A combination of broadly stronger US data readings, excitement around the tax-plan and anticipation surrounding the Fed Chair position saw US Treasury yields track higher last week; the yield on the 10-year benchmark was up 4bps to 2.41%. The DXY (dollar) Index rallied 1.22% over the week, fuelled by the passing of a budget resolution on tax reform. In terms of US data, the Chicago Fed National Activity Index surprised to the upside, as did the preliminary durable goods print for September; which incidentally drove 10-year yields higher. The initial Q3’17 GDP estimate was at 3%, marginally lower than Q2’17.
Later today personal income, personal spending and the Fed’s favoured PCE readings will grab market attention. PMI and ISM follow on Wednesday, followed by the FOMC meeting, where the rate decision will be announced on Thursday. All eyes will turn to October’s employment prints, which will be an interesting set of data, following the weak hurricane-affected September readings; market expectations are for +312k jobs, unemployment unchanged at 4.2% and a dip in hourly earnings on a mom and yoy basis. Away from economic data, this week we expect to hear more on the tax-overhaul, and budget debate. Also, Trump may select the Fed chair (effective next year), ahead of his Asia trip which commences on Friday; Politico reports suggest it will be between Fed Governor Jerome Powell and Stanford University economist John Taylor. The former is expected to continue on the current policy path, while a hawkish Taylor believes rates are too low.

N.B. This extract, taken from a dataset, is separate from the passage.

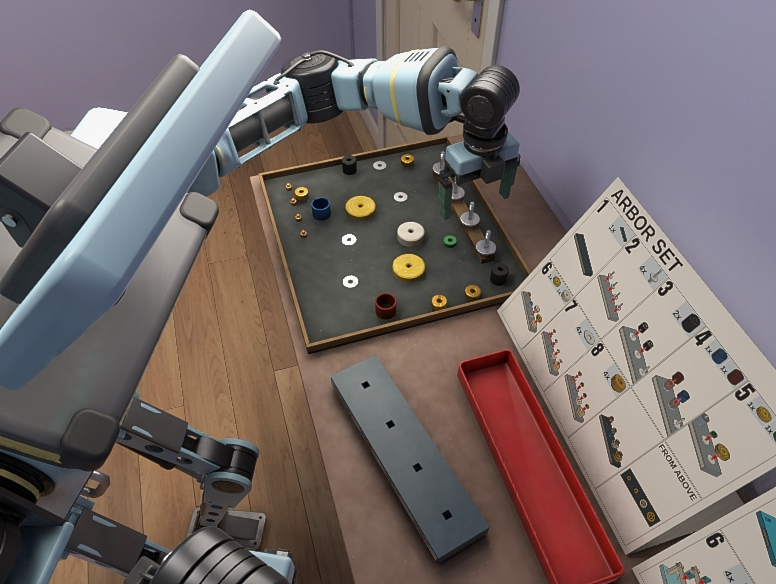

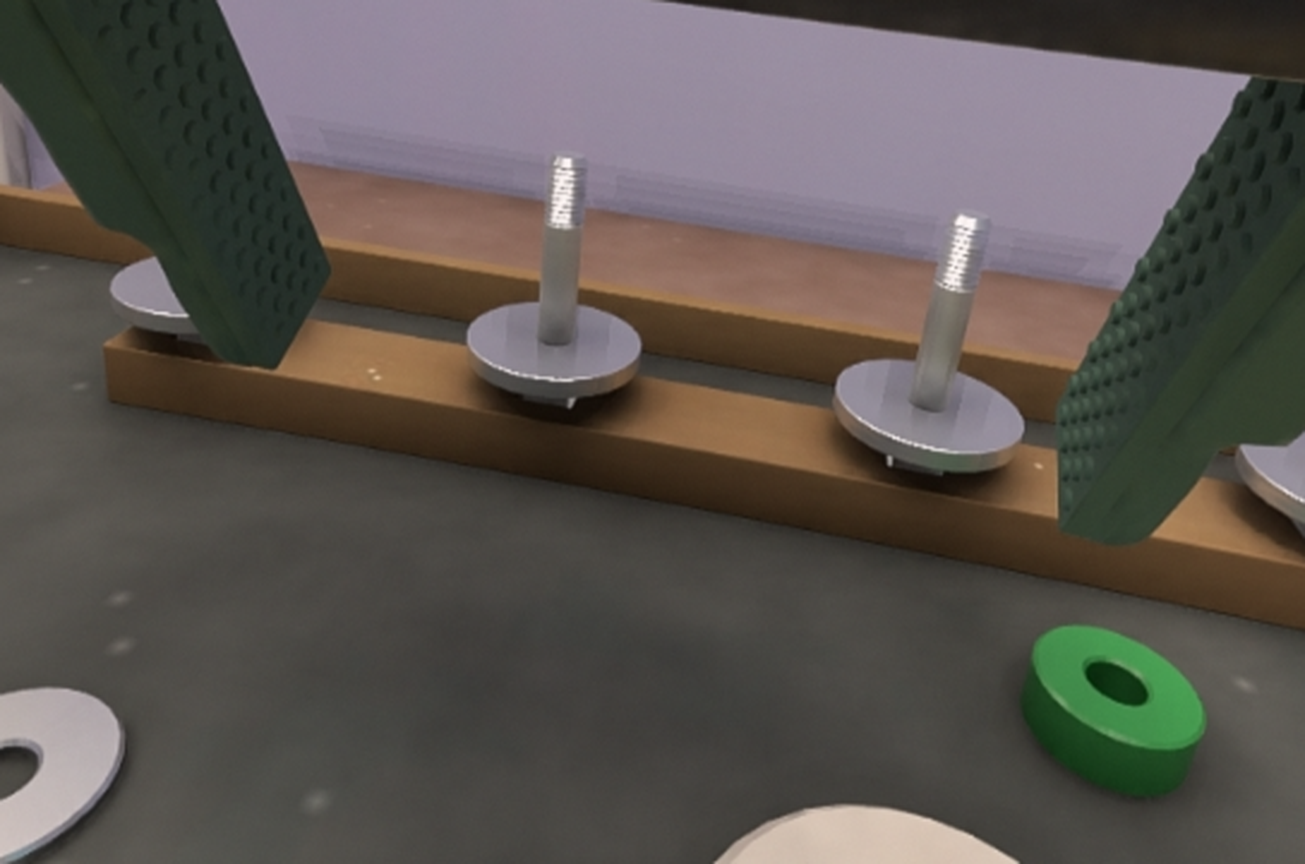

Elsewhere, China’s 19th National Communist Party Congress came to a close on Wednesday, officially marking the beginning of President Xi Jinping’s second term as party general secretary (and points towards a likely third!). Xi furthered Deng Xiaoping’s reforms and ideology of the 1980s surrounding his “theory on socialism with Chinese characteristics”. How exactly “Xi Jinping Thought on Socialism with Chinese Characteristics for a New Era” will look, only time will tell. But, further to Xi securing more influence for himself, there was the unavoidable rhetoric for the pursuit of “more balanced economic growth”. The idea of more balanced growth across demographics and regions is an important one. It signals that Xi now feels more able to confront the established and privileged elite and that the nation must now strive beyond “prosperity for some so as to achieve prosperity for all”. The ebbing crackdown on corruption should continue and special attention towards western and central Chinese states should help address these long marginalised provinces.
The renminbi weakened marginally over the week; on the back of a strong dollar. There was not much in the way of key economic data prints for China last week; industrial profits gained year-on year in September. Tomorrow we see the official PMI releases with the Caixin manufacturing reading later in the week.
Elsewhere, the ECB left rates unchanged, and announced that it will reduce its monthly asset buying programme by half, to EUR 30bn, from January 2018. Following the announcement, ECB President Draghi said the decision ‘reflects growing confidence in the gradual convergence of inflation rates towards our inflation aim on account of the increasingly robust and broad-based economic expansion’. He did however add that ‘domestic price pressures are still muted overall’. The benchmark ten year German Bund rallied off the back of the announcement and the euro took a nosedive, falling 1.5% against the US dollar over the week; playing right into Draghi’s hands. The actual Q3’17 GDP reading and unemployment figure will be released on Tuesday. We also have the Bank of England meeting on Thursday with a 25bp rise in rates widely expected.
On the the new issue front, China’s first USD denominated offering, in over 13 years, was a roaring success. Over 11 times oversubscribed, the USD2bn two tranche deal, issued out of Hong Kong unfortunately left very little on the table; the 5-year tranche priced at only 15bps above USTs, while the 10-year was issued at just 25bps over. We calculate that both deals were expensive on a relative value basis, thus we did not add to our portfolios. The bonds are also not rated by the three major rating agencies, although they have rated China A1/A+; so an implicit rating can be used to price the bonds; which we have calculated as ~3 and ~3.75 notches expensive, respectively.
We did, however, add the a 30-year (amortising) bond from state-owned Abu Dhabi Crude Oil Pipeline (ADCOP). Rated AA, the bond was issued at a yield of 4.6%, using our proprietary Relative Value Model, we calculated that the bond is over 6 notches cheap. This deal was particularly interesting as we think the long-end of the Abu Dhabi Government curve is attractive in its own right. We calculate the Abu Dhabi Government 4.125% 2047’s yield is close to 4.2% and is trading over 4 credit notches cheap. As regular readers are aware, we feel quasi-sovereign issues from creditor nations remain compelling investments.